Les recrutements ont un coût et la réelle valeur ajoutée d’un salarié n’existe qu’après le temps d’apprentissage de son métier, qui peut varier de quelques heures à plusieurs années. Un départ anticipé n’est donc pas souhaitable.
Un second argument fait le lien entre rétention de ses salariés, satisfaction et performance. Un salarié fidèle est, par définition, un salarié satisfait, il sera donc plus performant, et comme il est performant, il est heureux et sera donc fidèle. Perçue comme une cause et une conséquence de la satisfaction, la fidélité valorise donc l’image de l’entreprise. Devant autant de bénéfices, il ne peut qu’être recommandé de travailler à cette fidélisation.

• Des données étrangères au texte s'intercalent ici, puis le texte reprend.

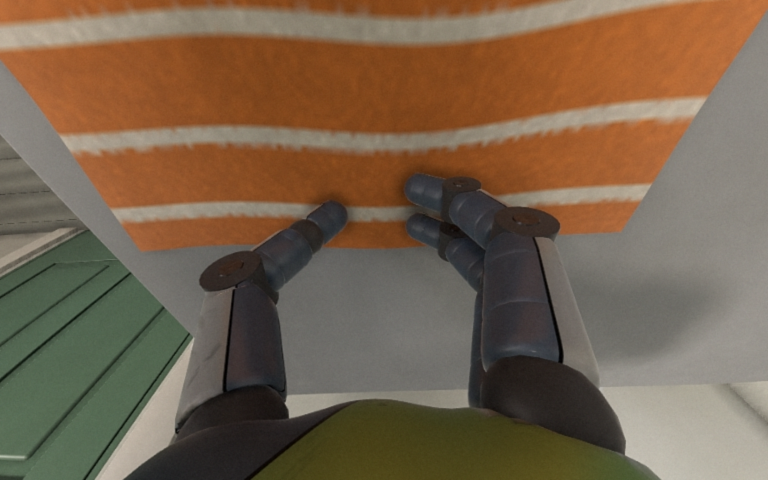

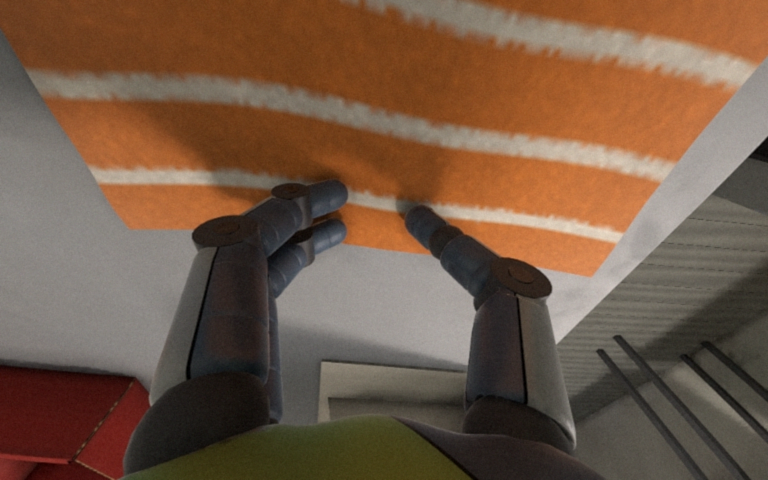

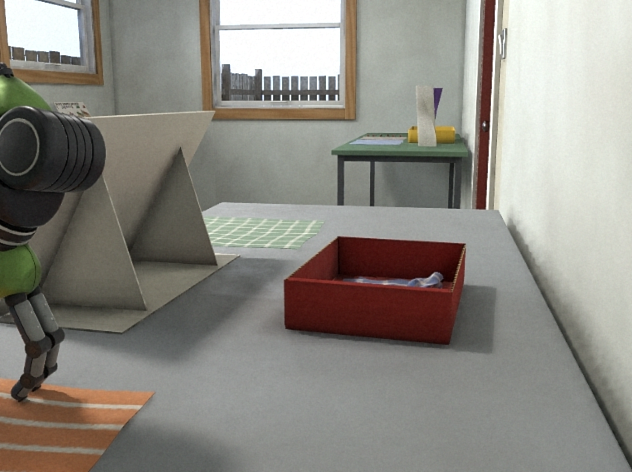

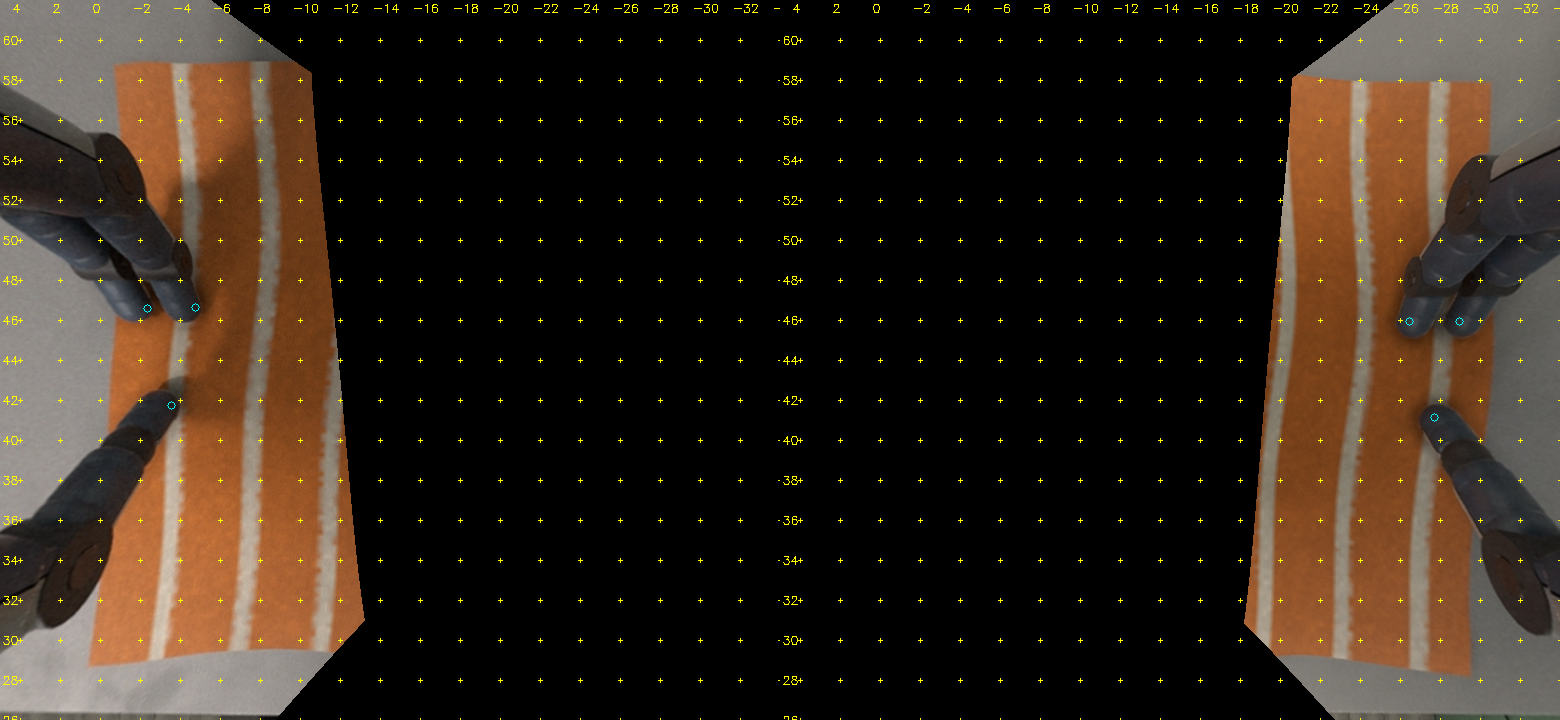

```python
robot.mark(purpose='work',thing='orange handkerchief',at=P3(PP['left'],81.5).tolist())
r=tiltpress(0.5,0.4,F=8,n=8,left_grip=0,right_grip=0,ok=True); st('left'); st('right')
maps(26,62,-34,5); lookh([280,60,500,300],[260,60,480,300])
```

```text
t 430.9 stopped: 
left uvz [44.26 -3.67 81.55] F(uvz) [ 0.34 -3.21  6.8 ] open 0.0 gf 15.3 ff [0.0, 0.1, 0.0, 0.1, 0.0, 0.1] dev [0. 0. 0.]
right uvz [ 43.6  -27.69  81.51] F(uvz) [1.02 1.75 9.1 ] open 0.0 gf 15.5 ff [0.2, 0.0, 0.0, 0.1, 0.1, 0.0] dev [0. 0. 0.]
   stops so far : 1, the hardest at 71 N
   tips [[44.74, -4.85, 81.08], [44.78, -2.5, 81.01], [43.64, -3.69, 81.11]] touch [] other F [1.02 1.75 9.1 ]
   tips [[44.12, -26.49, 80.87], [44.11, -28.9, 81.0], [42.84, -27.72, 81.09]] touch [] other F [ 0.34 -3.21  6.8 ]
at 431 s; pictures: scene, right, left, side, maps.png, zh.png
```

Voir ailleurs, c’est faire preuve d’agilité
Remettre en cause le dogme de la fidélisation peut donc paraître provocateur, mais comme l’a si bien dit Abraham Lincoln : « Les dogmes du paisible passé ne sont plus à la hauteur de l’orageux présent. » Qu’observe-t-on ? Le monde du management plaide plus que jamais pour la flexibilité et l’agilité. Or, attendre dans le même temps la flexibilité des collaborateurs et leur fidélité, c’est vouloir avancer sur un fil très mince !
Depuis des années, on demande aux individus d’être agiles, flexibles afin de s’adapter aux changements auxquels ils sont exposés. Et c’est encore mieux s’ils les anticipent pour résister aux turbulences de l’environnement. Mais de façon très factuelle, les compétences d’agilité et de flexibilité se nourrissent de l’envie de progresser, d’apprendre autre chose, d’explorer d’autres environnements, de découvrir d’autres métiers… d’aller voir ailleurs.

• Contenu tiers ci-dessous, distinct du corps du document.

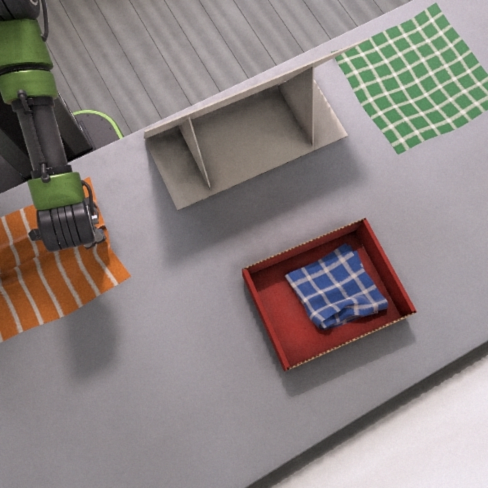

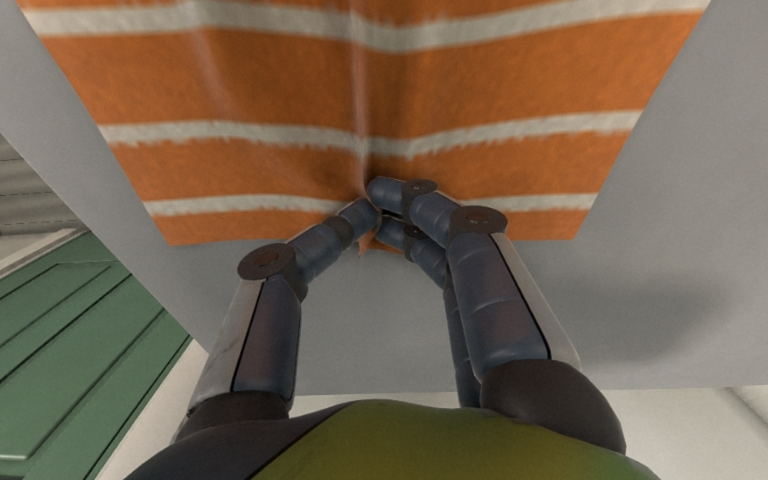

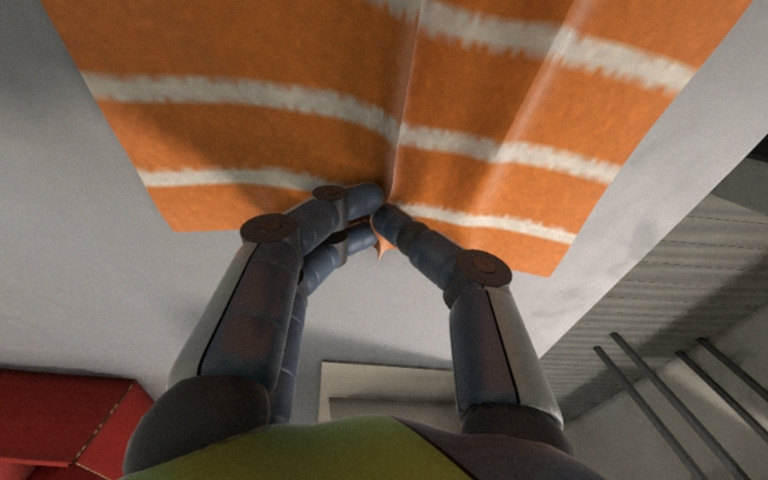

Or la fidélisation, c’est très concrètement rester dans la même entreprise, avec les mêmes personnes, la même culture d’entreprise, en travaillant dans le même secteur d’activité.
La démission souvent vécue comme une trahison
Le succès de la grande démission – dans les faits, une grande mobilité plutôt : dans un marché du travail porteur, les salariés se risquent à changer d’entreprise plus facilement – démontre cette envie de changement professionnel. Est-ce qu’une bonne réponse à cette envie massive ne serait pas justement de valoriser l’infidélité ? Comment ? Tout d’abord, en l’évoquant de façon positive lors des deux moments de vérité du parcours professionnel : le recrutement et l’entretien d’évaluation.

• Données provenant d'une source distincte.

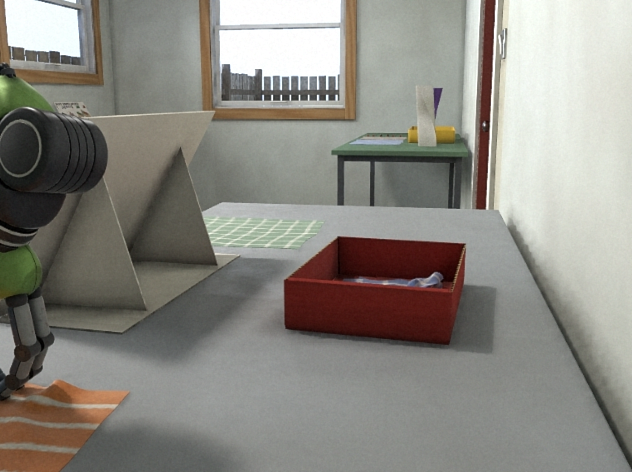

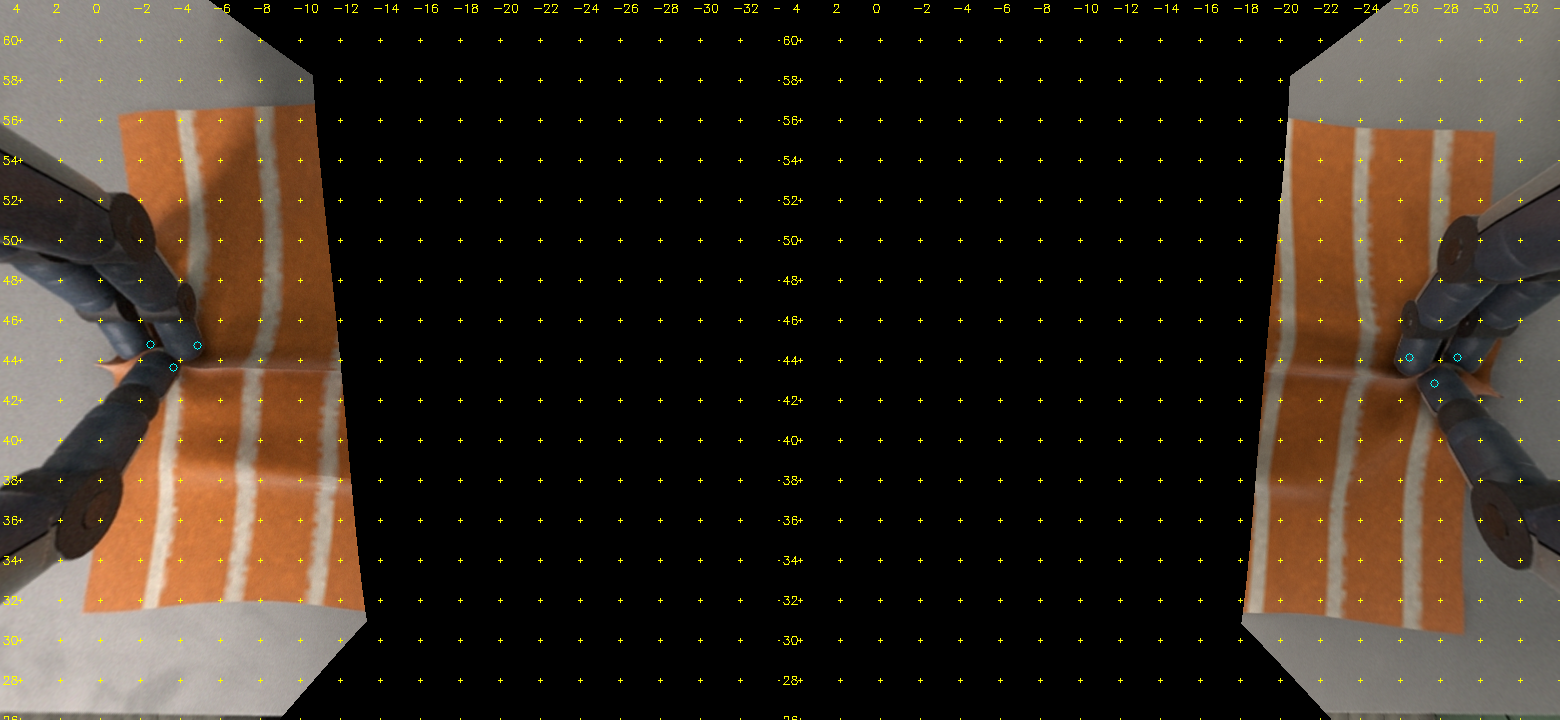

Concrètement, c’est aborder un possible départ pour une autre entreprise comme quelque chose de positif, ou échanger sur la question d’une démission de façon sereine. Et le moins qu’on puisse dire, c’est que ce ne sont pas des pratiques courantes. L’annonce d’un départ, à l’initiative d’un collaborateur, est le plus souvent vécue comme une trahison et gérée de façon affective. Ce qui implique que ce moment est maltraité : on le fuit, on le raccourcit, on n’écoute pas ce que la personne a à dire et qui pourrait être précieux pour progresser.
De son côté, le collaborateur s’exprime le moins possible pour éviter tout drame et pour ne pas avoir de problèmes s’il est trop critique. Or parler sans tabou de mobilité interentreprises, et même la faciliter devrait être vu comme un atout. L’ensemble des processus mis en place pour gérer et faciliter le départ de l’un de ses salariés (le « offboarding », en jargon professionnel) doit devenir aussi évident que l’affichage des possibilités de télétravail dans les annonces d’emploi.
Trois avantages à la mobilité externe
Le premier évite le syndrome de la « cage dorée ». Autrement dit, les situations où les salariés restent dans leur entreprise pour les avantages extrinsèques qu’elle leur procure : salaires élevés, RTT, congés, prestations du comité d’entreprise, mais ne sont plus motivés.
Le deuxième porte sur ce que commencent à comprendre les entreprises : il y a une véritable opportunité à voir revenir ces collaborateurs, enrichis de quelques années d’expériences dans d’autres entreprises. On les appelle les « employés boomerang ». Autant se préparer à cette possibilité dès leur arrivée.
Enfin, le troisième avantage – paradoxal – nous est proposé par la théorie de l’engagement, inventée par Kiesler dans les années 1960 et popularisée par Joulé et Beauvois en France. Plus on propose un contexte de liberté, plus la personne s’engage. Autrement dit, un collaborateur se sentant libre de partir sera plus engagé dans son poste.
La facilitation de la mobilité externe entre dans le cadre des innovations managériales, qui sont les innovations les plus porteuses de valeur ajoutée et de différenciation pour les entreprises. Il n’y a rien de plus engageant que d’être libre de partir, et c’est valable pour toutes les activités humaines !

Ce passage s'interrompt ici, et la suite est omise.